When she asked for strawberry cake with strawberry frosting, I didn’t even try to convince my kindergartener to consider pumpkin cake for her fall birthday. It’s been unseasonably hot here in California, there are still plenty of local strawberries at the markets, and strawberry cake is pink. You don’t have to be missing your front teeth to see the logic in it.
For many years my standby for every harried birthday season was this blissfully easy chocolate cake. But my youngest doesn’t let me off so easy. Last year she mixed it up with lemon cake and lemon buttercream, but usually it’s strawberry all the way.

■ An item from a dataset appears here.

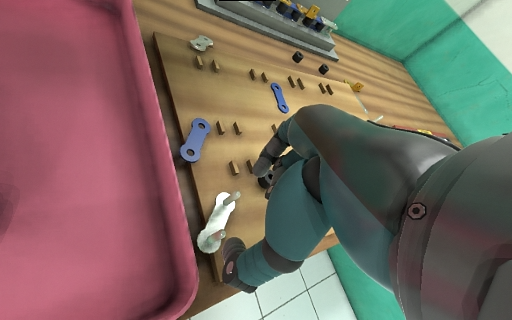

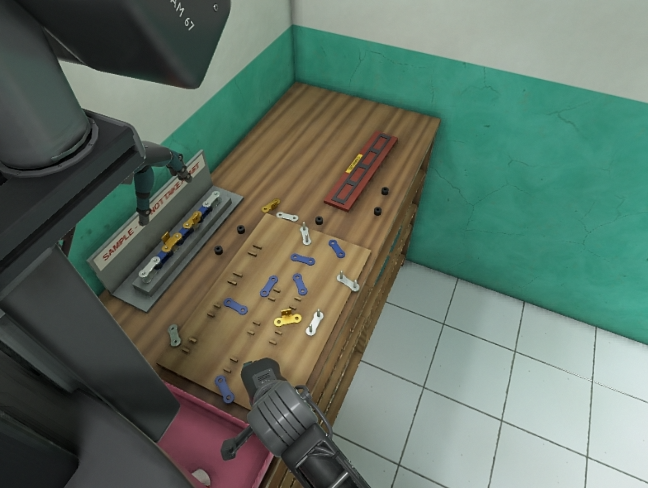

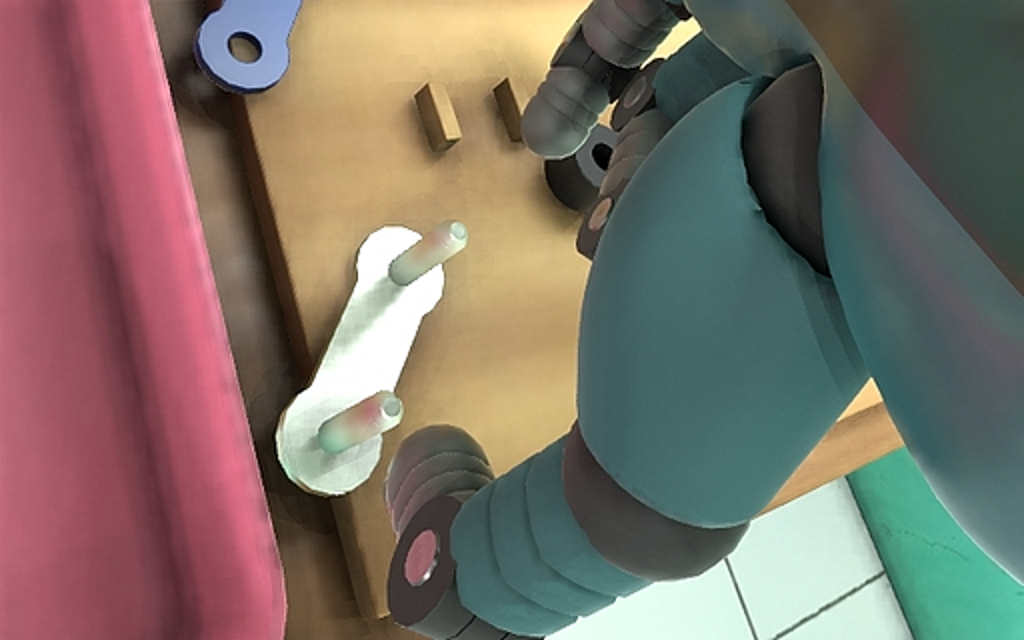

This year I’ve finally hit on a cake-frosting combo simple and good enough to keep. Fresh strawberry puree adds natural strawberry flavor to both the batter and the cream cheese frosting. And I knew the cake, based on the ultimate vanilla cupcake recipe from The Cupcake Project, was a winner when kids at the party didn’t just lick off the sweet stuff.
With some guidance, I made this cake twice, once with fresh puree and once with cooked. The color and flavor are stronger with the cooked, reduced puree, but though it’s not hard, it adds a lot of time. So in my 80/20 approach to cooking, I’ll take the 80% good for the 20% effort. I want to eat well, but I also have a life to live.

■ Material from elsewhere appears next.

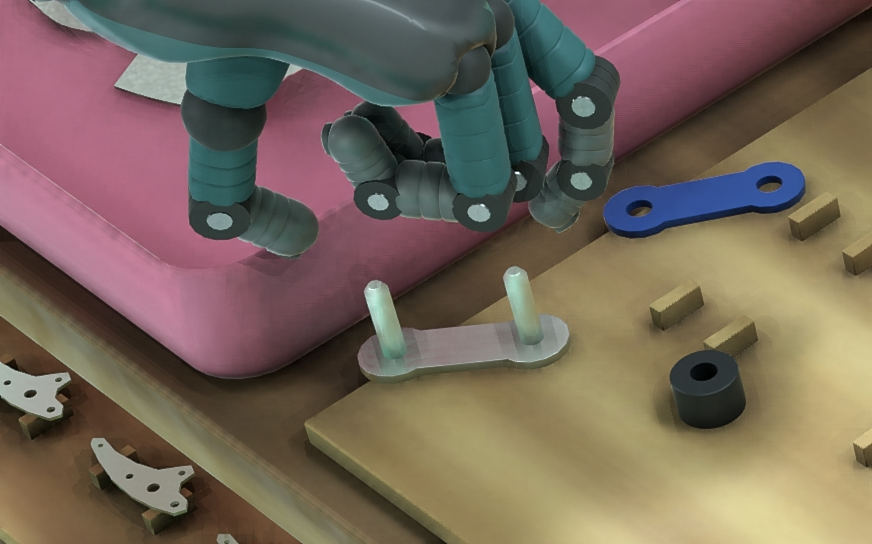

Start with a fresh strawberry puree. Just strawberries and a touch of sugar.
This cake uses the method used by master baker Rose Levy Beranbaum in The Cake Bible, in which butter is mixed with flour and dry ingredients first (instead of creaming butter with sugar). It may seem unorthodox, but it really works.
Some people call this reverse creaming. The butter disappears into the dry ingredients to make a crumbly texture.

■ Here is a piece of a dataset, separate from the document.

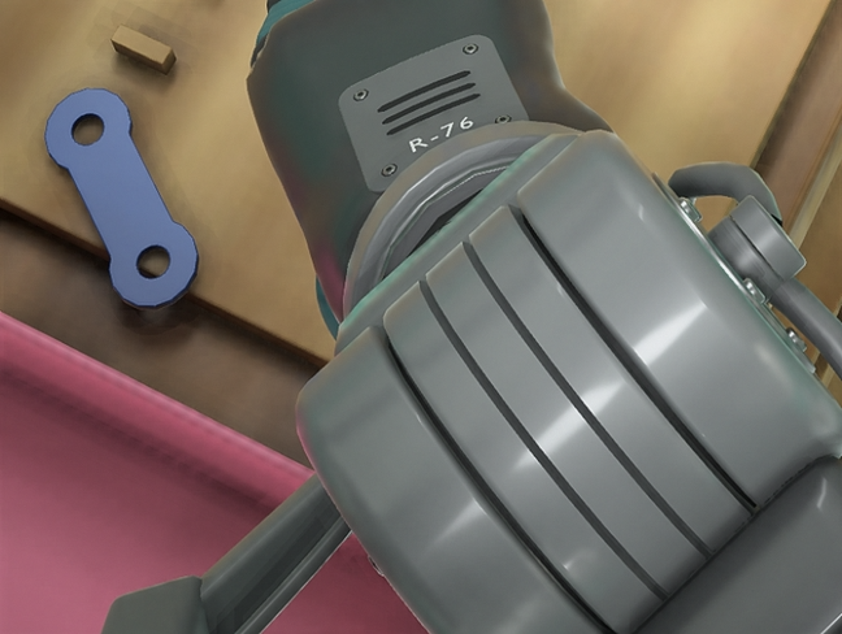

Add wet ingredients: plain yogurt, oil, eggs, vanilla. I love the moistness of baked goods with yogurt or buttermilk; the acid reaction makes for a more tender product.
Mix until just combined.
Add strawberry puree.
Et voila: pink batter.
Make frosting while the cake bakes. Cream cheese and butter.
Powdered sugar.
Strawberry puree.
Encore: pink frosting.
I try to make cakes that don’t need frosting. But strawberry cake needs the pink frosting.
The boys love this cake too. When the color comes from strawberries, it doesn’t seem girly.
For more color in the batter and frosting, you can cook a larger amount of strawberries and press out the liquid through a strainer.
Then reduce to a concentrated strawberry puree.
The batter has a deeper color.
The cooked cake would be pinker if you used a white cake recipe with bleached flour and no egg yolks. But I’m all for taste and health over looks.
The cake is only subtly pink, which is why I have to have frosting. But you can taste the strawberry.
The most you can say about my baking aesthetic is that it looks homemade. To me, that’s what matters.
Fresh Strawberry Cake
It took a few birthdays of experimenting, but we’ve finally hit on a fresh strawberry cake that everyone loves. This is a mashup of Confections of a Foodie Bride‘s strawberry puree method with the ultimate vanilla cake from The Cupcake Project. The fresh strawberry cream cheese frosting really seals the deal.
Note that this cake uses the method used by master baker Rose Levy Beranbaum in The Cake Bible, in which butter is mixed with flour and dry ingredients first (instead of starting with butter with sugar). It may seem unorthodox, but it really works.
Cake ingredients
- 2 2/3 cups cake flour (or 2 1/3 cup all-purpose flour plus 1/3 cup cornstarch)
- 1 1/2 cups granulated sugar
- 2 1/4 teaspoon baking powder
- 3/4 teaspoon baking soda
- 3/4 teaspoon salt
- 6 tablespoons butter, softened at room temperature
- 3 eggs
- 1/2 cup sour cream (or plain yogurt, or buttermilk)
- 1/3 cup neutral-flavored oil
- 1 teaspoon vanilla
- 3/4 cup strawberry puree (see below)
- 1/4 cup milk
Strawberry puree ingredients
- 2 cups halved strawberries (about 2/3 pound)
- 2 teaspoons sugar
Strawberry frosting
- 2 ounces cream cheese, softened at room temperature
- 2 tablespoons butter, softened at room temperature
- 3 1/2 cups powdered sugar, more if necessary to thicken
- 1/4 cup strawberry puree
Preparation
- Preheat oven to 350 degrees F. Grease two 9″ cake pans or one 9″x13″ baking pan. (You could also make a half-sheet pan, which makes big, thinner cake good for kids’ birthday parties; or 3 8″ cake pans for a triple-layer; or about 24 cupcakes.)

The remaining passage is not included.